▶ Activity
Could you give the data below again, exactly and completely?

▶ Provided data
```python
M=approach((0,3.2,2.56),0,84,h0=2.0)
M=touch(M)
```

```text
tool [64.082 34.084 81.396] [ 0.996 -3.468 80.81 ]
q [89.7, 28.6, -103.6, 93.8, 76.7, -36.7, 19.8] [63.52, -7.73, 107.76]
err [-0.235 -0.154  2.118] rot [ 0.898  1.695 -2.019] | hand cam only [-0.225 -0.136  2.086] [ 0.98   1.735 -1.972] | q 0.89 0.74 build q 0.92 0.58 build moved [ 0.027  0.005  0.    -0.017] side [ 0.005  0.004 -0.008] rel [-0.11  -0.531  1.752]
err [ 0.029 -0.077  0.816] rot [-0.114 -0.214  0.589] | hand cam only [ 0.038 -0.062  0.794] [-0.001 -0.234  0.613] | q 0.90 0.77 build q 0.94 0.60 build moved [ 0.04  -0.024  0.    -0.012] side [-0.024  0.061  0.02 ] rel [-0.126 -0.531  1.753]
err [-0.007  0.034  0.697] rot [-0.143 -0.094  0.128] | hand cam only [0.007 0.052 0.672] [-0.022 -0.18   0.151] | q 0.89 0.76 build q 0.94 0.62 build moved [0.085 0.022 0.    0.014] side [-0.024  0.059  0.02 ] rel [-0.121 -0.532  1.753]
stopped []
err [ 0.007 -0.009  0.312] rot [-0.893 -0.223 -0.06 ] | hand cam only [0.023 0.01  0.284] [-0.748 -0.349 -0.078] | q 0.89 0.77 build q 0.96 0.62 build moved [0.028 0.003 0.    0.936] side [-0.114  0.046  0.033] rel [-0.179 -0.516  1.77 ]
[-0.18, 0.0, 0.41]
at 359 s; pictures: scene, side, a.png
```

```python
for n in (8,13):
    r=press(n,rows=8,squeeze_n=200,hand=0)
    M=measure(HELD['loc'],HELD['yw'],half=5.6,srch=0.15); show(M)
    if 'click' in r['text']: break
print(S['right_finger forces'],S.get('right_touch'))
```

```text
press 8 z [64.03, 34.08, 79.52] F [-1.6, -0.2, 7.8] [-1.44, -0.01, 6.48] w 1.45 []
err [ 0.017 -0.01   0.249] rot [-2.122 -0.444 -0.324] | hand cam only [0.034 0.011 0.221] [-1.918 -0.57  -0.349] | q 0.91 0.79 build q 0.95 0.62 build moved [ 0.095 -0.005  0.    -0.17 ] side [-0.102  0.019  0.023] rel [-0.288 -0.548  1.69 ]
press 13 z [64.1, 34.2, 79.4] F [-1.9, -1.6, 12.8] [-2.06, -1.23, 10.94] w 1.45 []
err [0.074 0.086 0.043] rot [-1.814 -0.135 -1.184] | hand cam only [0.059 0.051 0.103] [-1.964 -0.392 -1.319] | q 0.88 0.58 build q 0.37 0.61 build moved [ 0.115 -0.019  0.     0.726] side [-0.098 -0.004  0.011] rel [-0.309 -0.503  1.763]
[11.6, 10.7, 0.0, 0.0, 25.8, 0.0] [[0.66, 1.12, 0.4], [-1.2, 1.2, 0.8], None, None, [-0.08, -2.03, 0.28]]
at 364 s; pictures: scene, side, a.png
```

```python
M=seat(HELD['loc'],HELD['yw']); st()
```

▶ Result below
```python
M=approach((0,3.2,2.56),0,84,h0=2.0)
M=touch(M)
```

```text
tool [64.082 34.084 81.396] [ 0.996 -3.468 80.81 ]
q [89.7, 28.6, -103.6, 93.8, 76.7, -36.7, 19.8] [63.52, -7.73, 107.76]
err [-0.235 -0.154  2.118] rot [ 0.898  1.695 -2.019] | hand cam only [-0.225 -0.136  2.086] [ 0.98   1.735 -1.972] | q 0.89 0.74 build q 0.92 0.58 build moved [ 0.027  0.005  0.    -0.017] side [ 0.005  0.004 -0.008] rel [-0.11  -0.531  1.752]
err [ 0.029 -0.077  0.816] rot [-0.114 -0.214  0.589] | hand cam only [ 0.038 -0.062  0.794] [-0.001 -0.234  0.613] | q 0.90 0.77 build q 0.94 0.60 build moved [ 0.04  -0.024  0.    -0.012] side [-0.024  0.061  0.02 ] rel [-0.126 -0.531  1.753]
err [-0.007  0.034  0.697] rot [-0.143 -0.094  0.128] | hand cam only [0.007 0.052 0.672] [-0.022 -0.18   0.151] | q 0.89 0.76 build q 0.94 0.62 build moved [0.085 0.022 0.    0.014] side [-0.024  0.059  0.02 ] rel [-0.121 -0.532  1.753]
stopped []
err [ 0.007 -0.009  0.312] rot [-0.893 -0.223 -0.06 ] | hand cam only [0.023 0.01  0.284] [-0.748 -0.349 -0.078] | q 0.89 0.77 build q 0.96 0.62 build moved [0.028 0.003 0.    0.936] side [-0.114  0.046  0.033] rel [-0.179 -0.516  1.77 ]
[-0.18, 0.0, 0.41]
at 359 s; pictures: scene, side, a.png
```

```python
for n in (8,13):
    r=press(n,rows=8,squeeze_n=200,hand=0)
    M=measure(HELD['loc'],HELD['yw'],half=5.6,srch=0.15); show(M)
    if 'click' in r['text']: break
print(S['right_finger forces'],S.get('right_touch'))
```

```text
press 8 z [64.03, 34.08, 79.52] F [-1.6, -0.2, 7.8] [-1.44, -0.01, 6.48] w 1.45 []
err [ 0.017 -0.01   0.249] rot [-2.122 -0.444 -0.324] | hand cam only [0.034 0.011 0.221] [-1.918 -0.57  -0.349] | q 0.91 0.79 build q 0.95 0.62 build moved [ 0.095 -0.005  0.    -0.17 ] side [-0.102  0.019  0.023] rel [-0.288 -0.548  1.69 ]
press 13 z [64.1, 34.2, 79.4] F [-1.9, -1.6, 12.8] [-2.06, -1.23, 10.94] w 1.45 []
err [0.074 0.086 0.043] rot [-1.814 -0.135 -1.184] | hand cam only [0.059 0.051 0.103] [-1.964 -0.392 -1.319] | q 0.88 0.58 build q 0.37 0.61 build moved [ 0.115 -0.019  0.     0.726] side [-0.098 -0.004  0.011] rel [-0.309 -0.503  1.763]
[11.6, 10.7, 0.0, 0.0, 25.8, 0.0] [[0.66, 1.12, 0.4], [-1.2, 1.2, 0.8], None, None, [-0.08, -2.03, 0.28]]
at 364 s; pictures: scene, side, a.png
```

```python
M=seat(HELD['loc'],HELD['yw']); st()
```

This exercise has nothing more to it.